At night, nurses check on patients every two hours instead of every hour.

This means that at least once every hour during the day, a nurse checks in on each patient.

According to Mr. Swan, this has greatly improved patient satisfaction. Surveys are done monthly by Research.bm and Mr. Swan said his department looks over the data very carefully. The respondents are selected randomly.

"We do over 300 patient surveys a month," he said. Almost anyone coming for treatment at the hospital can be chosen – in-patients, out-patients, visitors to the Emergency Department and surgical patients. Quality of care is continuous.

"It's a journey and we are always looking at improvements, always aiming to achieve best practice," said Mr. Swan.

The new practice of seeing patients at least once every hour brings KEMH more in-line with best practices for health care institutions.

"The hourly rounding is a nursing and quality initiative," said Mr. Swan. "The emphasis is on addressing the three Ps: position, to prevent bed sores; potty, to offer assistance if necessary to the bathroom, to prevent falls and pain, to assess pain regularly and offer medication as necessary.

"All these measures will help to keep patients safe, reduce the frequency of using the call bells and increase patient satisfaction."

Patients at KEMH have indicated that they like the attention hourly rounding affords them. They feel that they are truly being cared for and have not been lost in the hustle and bustle of hospital activity.

While the hospital is always caring for patients, Mr. Swan admitted that that is not always the perception from the patient's point of view.

But he said since the introduction of the hospitalists programme, patient satisfaction has been rising.

Hospitalists are staff doctors that care for patients in the hospital. This may sound odd, but before the programme was implemented, it fell to a patient's personal doctor to attend to them despite the fact that they did not work for KEMH.

They were granted permission from the hospital, commonly referred to as "hospital privileges".

However the hospital was powerless to make demands on the doctors and could not require them to see their patients every day. The new system was introduced early this year. It allows hospital staff doctors, called hospitalists, to assume responsibility for patients.

"The hospitalists team do daily rounds on patients to discuss their care and treatment," said Mr. Swan.

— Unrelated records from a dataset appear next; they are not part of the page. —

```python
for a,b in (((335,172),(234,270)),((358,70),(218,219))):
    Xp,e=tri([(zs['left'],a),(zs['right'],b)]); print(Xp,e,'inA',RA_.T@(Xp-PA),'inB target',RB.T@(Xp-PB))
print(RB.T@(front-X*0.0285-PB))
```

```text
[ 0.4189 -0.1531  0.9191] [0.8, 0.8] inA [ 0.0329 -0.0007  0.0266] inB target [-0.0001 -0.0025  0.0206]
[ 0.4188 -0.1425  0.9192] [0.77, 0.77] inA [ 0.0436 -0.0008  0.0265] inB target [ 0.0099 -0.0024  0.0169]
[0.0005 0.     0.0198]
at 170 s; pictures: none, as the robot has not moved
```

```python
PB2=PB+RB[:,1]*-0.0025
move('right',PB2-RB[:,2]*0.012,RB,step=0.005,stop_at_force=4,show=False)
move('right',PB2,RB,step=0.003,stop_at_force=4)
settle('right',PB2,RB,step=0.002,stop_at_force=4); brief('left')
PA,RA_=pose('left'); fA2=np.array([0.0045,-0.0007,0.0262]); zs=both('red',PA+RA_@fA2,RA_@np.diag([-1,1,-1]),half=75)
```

Patients love the new programme, he said. Private doctors now liaise with hospitalists who talk regularly and directly with patients.

Mr. Swan said the hospitalists brief patients on talks they've had with their private doctors and present advice/options and let them know of decisions made.

This improvement in patient-physician communications also helps patients psychologically.

They are kept abreast of their health care and don't have to wonder and worry unnecessarily.

Hourly rounding began in KEMH's Gordon and Cooper wards in June and in October was expanded to Perry and Curtis wards.

Mr. Swan said in the next few months it will be extended to the hospital's Gosling and Maternity wards.